In this article, I’m going to dive into another term in the application development and management mix: GitOps. We’ll cover what GitOps is, how it affects an organization and how it aligns with Kubernetes.

What is GitOps?

GitOps is a process that leverages the Git developer toolset for operations and management of cloud-native applications. Git is the single source of truth when deploying applications to Kubernetes. When developers make changes to the application, Git automatically pushes them to Kubernetes for deployment. Further, if there are changes to the running state within Kubernetes that are inconsistent with the state within Git, they are reverted to the known state from within Git.

GitOps and CI/CD: What’s the Connection?

GitOps and CI/CD (continuous integration/continuous delivery or deployment) have an important working relationship. As a refresher, CI/CD lets developers continuously iterate, develop and deploy applications. Often the iteration is through a Git repository (although there can be other repositories) that flows through a toolset for pipelines. During the deployment/delivery phase, the built container-based application is “pushed” to Kubernetes for deployment. The operation of GitOps enhances the CI/CD model by using a “pull” method via Kubernetes, bringing the operational aspect into deployment/delivery.
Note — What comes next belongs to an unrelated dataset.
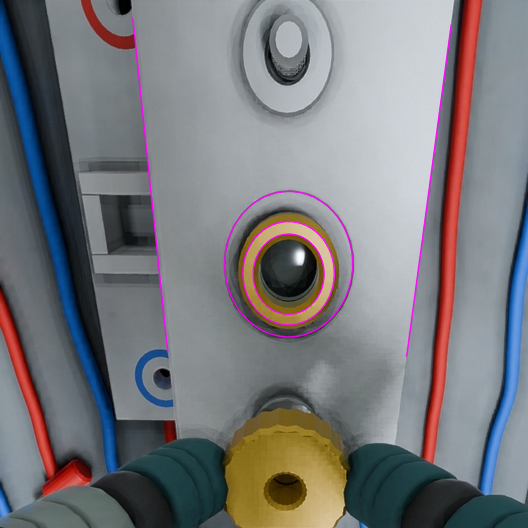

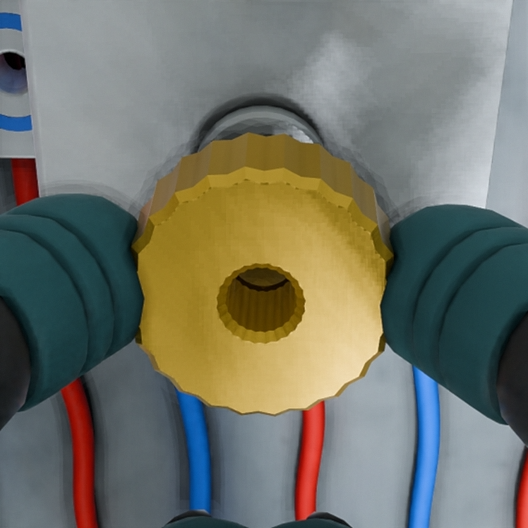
But what happens if someone changes something running within the Kubernetes cluster? We’d use Git as the primary source of truth as a declarative deployment tool and leverage additional tools to alert us when there is divergence. By leveraging tools that can identify differences between running and declared state, Kubernetes remediates to the known/declared operating state.

Note: Continuous integration and continuous development are complementary but separate processes. In an optimal state, GitOps enables batch size as single-piece-flow, where work happens one unit at a time. However, since CI and CD processes occur in different groups, the process may vary from one organization to another.

GitOps and the Application Lifecycle

Let’s look at this through the application lifecycle lens. During a typical lifecycle, an application goes through multiple states. These include:

  • code
  • build
  • image creation
  • test
  • release

With GitOps, we extend that list to include:

  • deploy
  • monitor changes within git repository
  • log changes and events
  • alert when a change has occurred and integrate with existing monitoring/alerting systems
  • update

Under the GitOps operating model, when an application is released, Kubernetes ensures that it operates as intended. Kubernetes also manages the operation of the application by ensuring its stability and availability. If a developer changes the application via Git, Kubernetes takes the declaration and applies it as required.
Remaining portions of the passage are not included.